Plumbing up the fuel system was pretty uneventful.  One of my first steps was to clean the dirty injectors that had been sitting for a couple years at this point.  I built a small injector driver tool with a project box from Radio Shack, momentary switch, led (indicator light), and an injector clip.

It was a good thing I did this, a couple injectors wouldn't open at all until soaked.  I had them all consistently working by the end.  I would connect a neoprene rubber vacuum plug with a small hole poked in it for the straw on some carb cleaner, pressurize with the cleaner, then click the button until I had good, clear flow and a decent spray pattern.  Nothing scientific, just went until each one looked like the last.

The next step, I installed up the Holley Fuel rails PN # 534-210.  They were one of the more economical, high quality options with o-ring fittings (vs pipe threads) and a complete set of fittings.
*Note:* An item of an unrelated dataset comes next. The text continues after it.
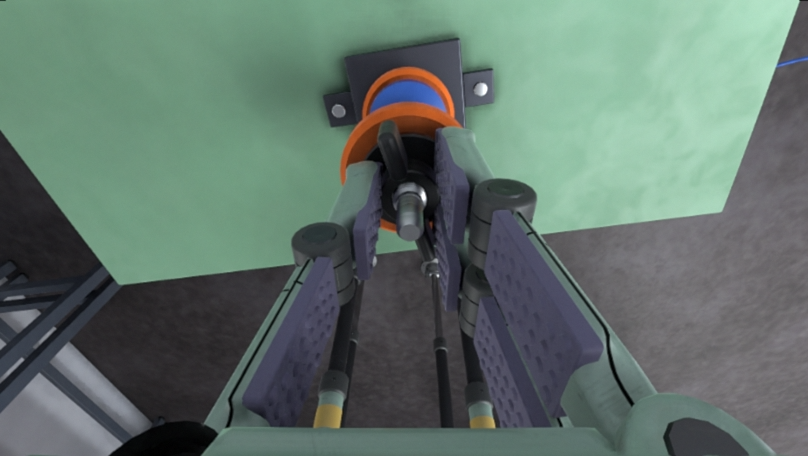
One of the tougher parts was deciding where to put the filter pressure regulator unit.  I was considering placing it above the subframe like Pstl_Pete's LS3 hatch build, but I couldn't help but wonder what will happen if I get traction and break one of the still stock axles, I would rather just replace a hose than the whole unit, and the rear subframe and axles will be a later project. 

I ran the line just beneath the brake line with some cushion clamps and covered the line in fire sleeve to try to protect the rail from the -6 stainless steel line.

I bought this Koul Tools -6 assembly tool towards the end of making the -6 lines after struggling to put a few fittings on, I always have struggled with the smaller sizes.  I wish I would have bought it sooner, it made it so much easier.  It's well worth the money if you put very many fittings together, stabbing your fingers with little stainless wires gets old after a while.

I used one of the Summit -6 to 1/8 fuel pressure gauge fittings with a little fuel pressure gauge I had sitting in my tool box so that I could keep an eye on fuel pressure.

Wednesday, September 18, 2013

Front Suspension - SPL Tension Rods and Tein Hard Rods

While having everything out, I've cleaned up the suspension.  The tie rod ends and ball joints were old and tired with torn boots and were develop some play and just looked like they were past their prime, those were removed in favor of Tein hard rods.  I replaced the front lower control arms with stock replacements from MOOG.  The arms feel thick and solid like the OEM originals and the grease zerk fittings are a nice plus for servicability.  The OEM tension rods were so stuck that I had to cut them out, those were pitched for some nice adjustable SPL Parts Titanium Tension Arms.  While I was at it, I also picked up some Rust Olem satin bronze metallic paint, sand blasted and repainted my front knuckles.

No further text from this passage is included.